L’omicidio di Cisterna di Latina e quell’arma d’ordinanza

Giorgio Beretta – Fonte: ©Unimondo
03 marzo 2018

“Perché aveva ancora la pistola d’ordinanza?”.“Non lo so, non lo chieda a me”. La domanda della giornalista di TGcom24 all’avvocato Maria Belli, il legale della signora Antonietta Gargiulo solleva una questione che molti si sono posti a seguito dell’efferato omicidio di Cisterna di Latina. Come noto, mercoledì scorso l’appuntato dei Carabinieri, Luigi Capasso, ha sparato con la sua arma d’ordinanza alla moglie Antonietta Gargiulo ferendola gravemente e successivamente è salito in casa dove ha sparato tre colpi uccidendo le figlie Martina e Alessia di 7 e 13 anni e successivamente, sempre con la pistola d’ordinanza, si è suicidato.

Una tragedia annunciata 

Diversi commentatori hanno evidenziato che l’omicidio ha tutte le caratteristiche di una strage annunciata”. La moglie Antonietta già lo scorso settembre si era rivolta alla Questura di Latina dove aveva presentato un esposto a seguito dell’aggressione che aveva subito dal marito davanti all’azienda durante un pausa di lavoro e anche nei pressi dell’abitazione davanti alle figlie.
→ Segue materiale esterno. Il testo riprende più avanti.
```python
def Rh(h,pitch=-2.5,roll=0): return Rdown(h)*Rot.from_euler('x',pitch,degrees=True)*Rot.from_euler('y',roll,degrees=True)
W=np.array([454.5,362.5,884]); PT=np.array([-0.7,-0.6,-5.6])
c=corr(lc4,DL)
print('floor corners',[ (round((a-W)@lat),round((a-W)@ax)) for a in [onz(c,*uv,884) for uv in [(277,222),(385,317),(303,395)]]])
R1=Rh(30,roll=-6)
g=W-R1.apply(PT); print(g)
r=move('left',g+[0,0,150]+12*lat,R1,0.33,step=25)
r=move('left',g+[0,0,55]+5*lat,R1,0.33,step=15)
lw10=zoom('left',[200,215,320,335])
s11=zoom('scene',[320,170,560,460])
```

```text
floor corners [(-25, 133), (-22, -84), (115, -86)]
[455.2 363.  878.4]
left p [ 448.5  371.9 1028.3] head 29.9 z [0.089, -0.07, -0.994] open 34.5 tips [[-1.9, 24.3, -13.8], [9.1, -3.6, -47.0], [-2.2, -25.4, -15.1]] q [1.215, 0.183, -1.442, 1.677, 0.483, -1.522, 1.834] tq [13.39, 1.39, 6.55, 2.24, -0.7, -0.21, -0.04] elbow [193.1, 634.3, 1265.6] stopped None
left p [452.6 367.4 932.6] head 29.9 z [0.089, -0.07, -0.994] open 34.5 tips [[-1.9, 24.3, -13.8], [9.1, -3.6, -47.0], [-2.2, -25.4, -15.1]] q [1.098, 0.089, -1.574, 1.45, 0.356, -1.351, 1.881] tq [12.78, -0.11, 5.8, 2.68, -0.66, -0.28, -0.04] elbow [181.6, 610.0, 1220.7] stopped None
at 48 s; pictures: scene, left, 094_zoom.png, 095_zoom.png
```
Lo scorso gennaio, Antonietta si era presentata al Commissariato di polizia di Cisterna di Latina, dove era stata convocata a seguito dell’esposto presentato dal marito che la accusava di tenerlo lontano dalle bambine, e ribadiva di avere paura del marito “per il suo carattere violento e aggressivo”. La situazione di tensione era nota anche al parroco e la donna aveva chiesto l’aiuto dei servizi sociali per le bambine. Antonietta si era rivolta più volte anche al comandante dei carabinieri della Caserma di Velletri, dove il marito era in servizio, per metterlo al corrente della situazione.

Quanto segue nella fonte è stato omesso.